You can immediately tell:

the painter is no vegetarian,

and not indifferent to women.

And that’s fine.

To me, “the color and fragrance of life” means affection, enjoyment.

You might not like food or sensuality,

but you must like something.

If you live without liking anything,

then no matter what you do,

you’ll lack motivation.



This was in New York, during St.
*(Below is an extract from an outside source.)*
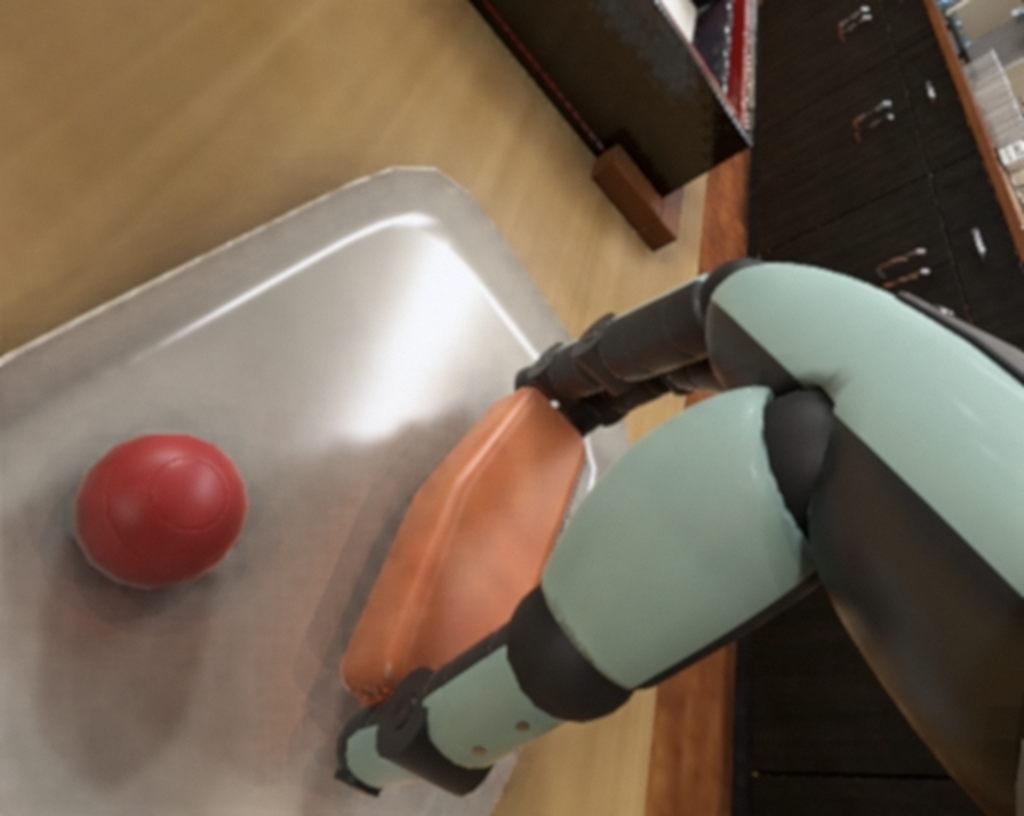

Patrick’s Day.

When I saw Beijing full of green once, I thought we were celebrating it too.

Then I asked and found out it was just soccer fans for the Guoan team—

but the green was exactly the same!

I even called my American friends, saying,

“China’s amazing—Beijingers are celebrating Irish holidays!”

But I was wrong; we weren’t that connected.


I painted this in New York.

It challenged me in two ways.

First: could I paint a green hat in America?

In China I’d never dare—no one would buy it!

Who wants to bring home a green hat?

Second: could Chinese materials,

this form of painting,

express foreign moods?

Could I capture another culture and aesthetic?

I think yes.


Now, with such fast communication,

there are no more closed corners in the world.

If you start from humanity,

from instinct,

and have the language for it,

there’s no obstacle.

Many of my collectors are African, for instance.

Carrying the weight of such an old, traditional medium,

you still can connect with contemporary life.

I’ve proved that—it’s not a problem.



Finally, this series.


One year I went to Qingcheng Mountain in Sichuan.

It was Lunar New Year’s Eve.

Why go to such a place alone for Spring Festival?

Because that year had been too lively for me.

So for the holiday I went alone to the mountains,

close to Daoism, close to nature,

to enjoy solitude.


When life is too noisy,

the joy of solitude feels different.

It was as if all the muddiness of the year was washed away.

There was no one—

even the guesthouse owners had gone home for the holiday.

I was alone in the building.

I, who’m always surrounded by feasts and laughter,

lived simply there,

and suddenly felt a quiet joy.

It was as if the clouds parted—

a sense of descending,

of seeing each grass and tree clearly,

of a pure breeze passing by.

I realized: after prosperity,

true nature appears;

in simplicity, one finds heaven’s charm.